The reef-building coral Acropora millepora does not have a lot on its mind. In fact, it doesn’t have a mind at all. The invertebrate has only a diffuse net of nerve cells, one of the simplest nervous systems of any animal. Thus, it shocked Australian geneticist David Miller to find that the coral’s DNA contains genetic sequences corresponding to genes that guide the patterning of the incredibly complex human nervous system. Worms and flies don’t have these genes, so he and other researchers had taken it for granted that the genes were relatively recent innovations that had evolved in vertebrates.
The nervous system genes are among a surprisingly large number of genes shared by vertebrates and A. millepora, but not by the worm Caenorhabditis elegans or the fruit fly Drosophila melanogaster, Miller and his colleagues have found. This discovery demands rethinking of the common ancestor of corals and all other animals, the researchers say in the Dec. 16, 2003 Current Biology.
Despite the presumed physical simplicity of this ancestor, “it must have contained many more genes than we had previously assumed,” says Miller, who works at James Cook University in Townsville, Australia.
Evolutionary biologist John Finnerty of Boston University agrees. The ancestor must have exhibited “a stunning degree of genetic complexity. . . . It is extremely important to reconstruct the genome of this ancestor, since it gave rise to almost all of modern-day animals,” he says.

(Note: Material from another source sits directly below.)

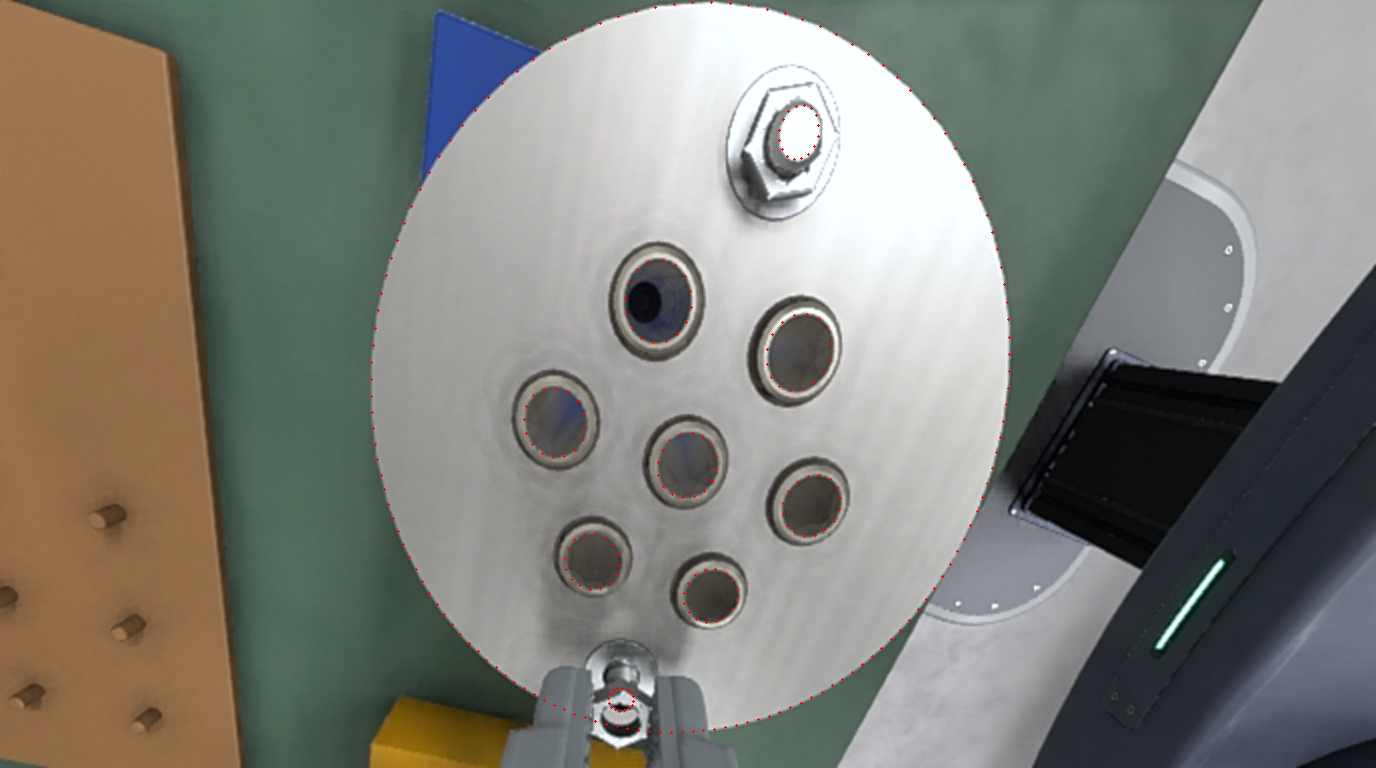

More than 500 million years ago, cnidarians, which include corals, jellyfish, and sea anemones, began to flourish in the oceans. Only sponges are thought to predate them among the true animals.
Seeking to establish A. millepora‘s place in this evolutionary history, Miller and his colleagues performed a genetic analysis on the coral’s larval form. They identified DNA sequences known as expressed sequence tags (ESTs), which derive from active genes in tissue. All told, the scientists came up with almost 1,400 distinct coral ESTs.

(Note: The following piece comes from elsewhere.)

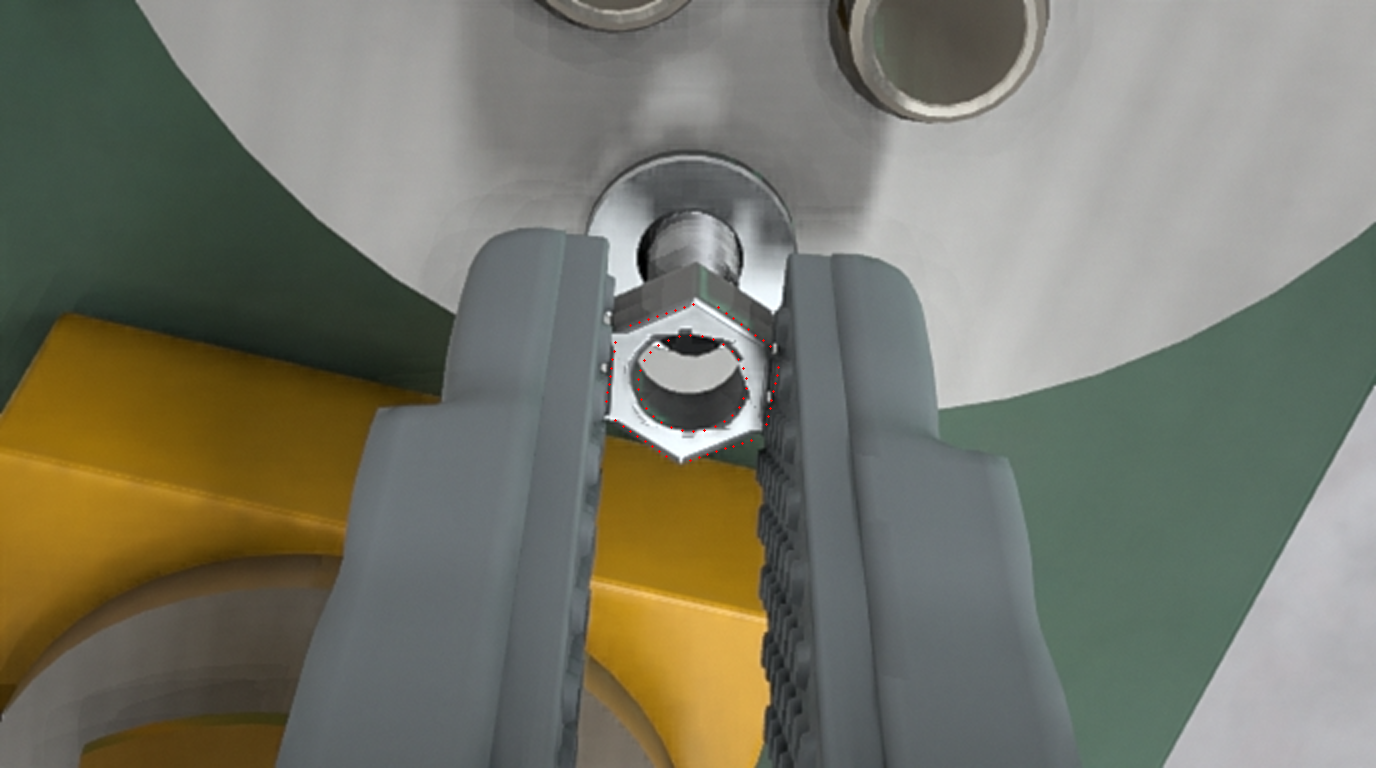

Next, they scanned databases of other creatures’ genes for DNA sequences that match the coral ESTs. The vast majority of the coral ESTs correspond to DNA sequences shared by all multicellular animals. However, about 12 percent of the coral ESTs had a corresponding human gene but no match in the worm and fly DNA.

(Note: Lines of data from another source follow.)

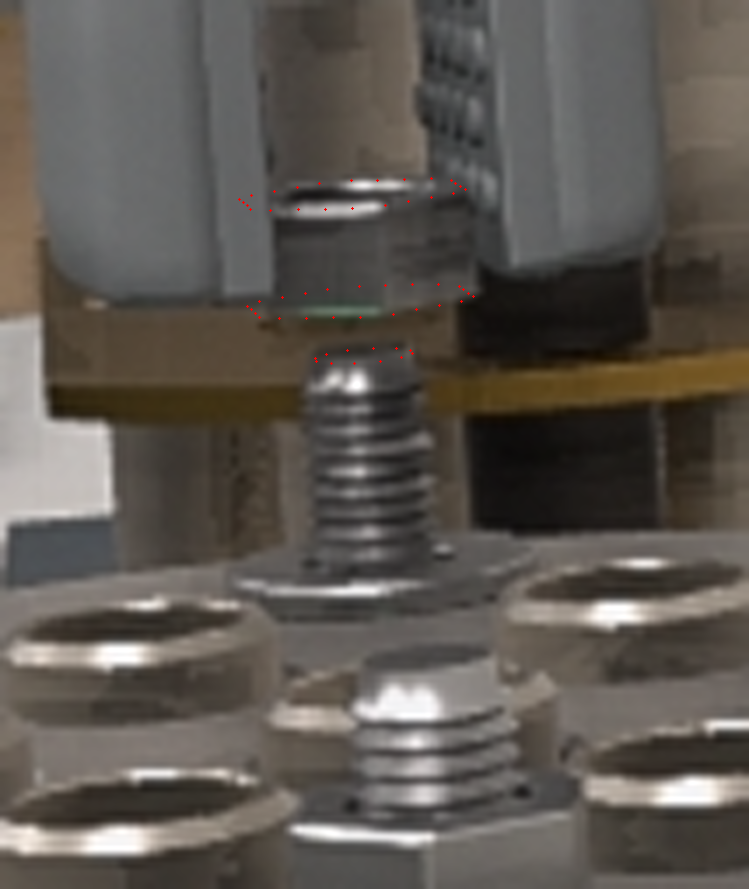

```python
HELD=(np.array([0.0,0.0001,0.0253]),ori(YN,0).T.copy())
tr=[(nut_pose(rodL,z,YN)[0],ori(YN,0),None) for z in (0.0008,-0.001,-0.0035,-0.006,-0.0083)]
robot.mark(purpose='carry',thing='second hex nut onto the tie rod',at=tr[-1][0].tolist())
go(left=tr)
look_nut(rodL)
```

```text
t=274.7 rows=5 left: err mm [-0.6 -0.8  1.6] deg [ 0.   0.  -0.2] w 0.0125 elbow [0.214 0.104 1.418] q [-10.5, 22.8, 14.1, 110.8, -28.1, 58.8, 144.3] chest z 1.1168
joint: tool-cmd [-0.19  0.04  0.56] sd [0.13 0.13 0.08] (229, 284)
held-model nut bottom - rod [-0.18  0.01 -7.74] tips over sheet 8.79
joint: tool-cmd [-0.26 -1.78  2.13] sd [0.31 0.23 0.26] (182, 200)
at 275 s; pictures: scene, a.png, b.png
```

Until this finding, those human genes were presumed to be specific to vertebrates.
“The study makes clear that many genes previously thought to be vertebrate innovations were in fact invented long before the origin of the vertebrates,” says Finnerty.
Just 1 percent of the coral ESTs matched worm and fly DNA without also corresponding to a human DNA sequence, Miller’s team notes. And when a coral EST was close to matching DNA sequences in all three animals, the investigators found that the coral’s DNA tended to be more similar to the human DNA than to that of the worm or fruit fly.
The finding doesn’t suggest that corals are more closely related to people than worms or flies are, cautions Miller. Instead, he explains, the same short reproductive cycles that have made C. elegans and D. melanogaster popular for laboratory research have enabled the two animals to diverge much more than coral and people do from the ancestor they all share.
Because many coral DNA sequences don’t have worm or fly matches, Miller and his colleagues conclude that C. elegans and D. melanogaster have shed many of their original genes during their rapid evolution.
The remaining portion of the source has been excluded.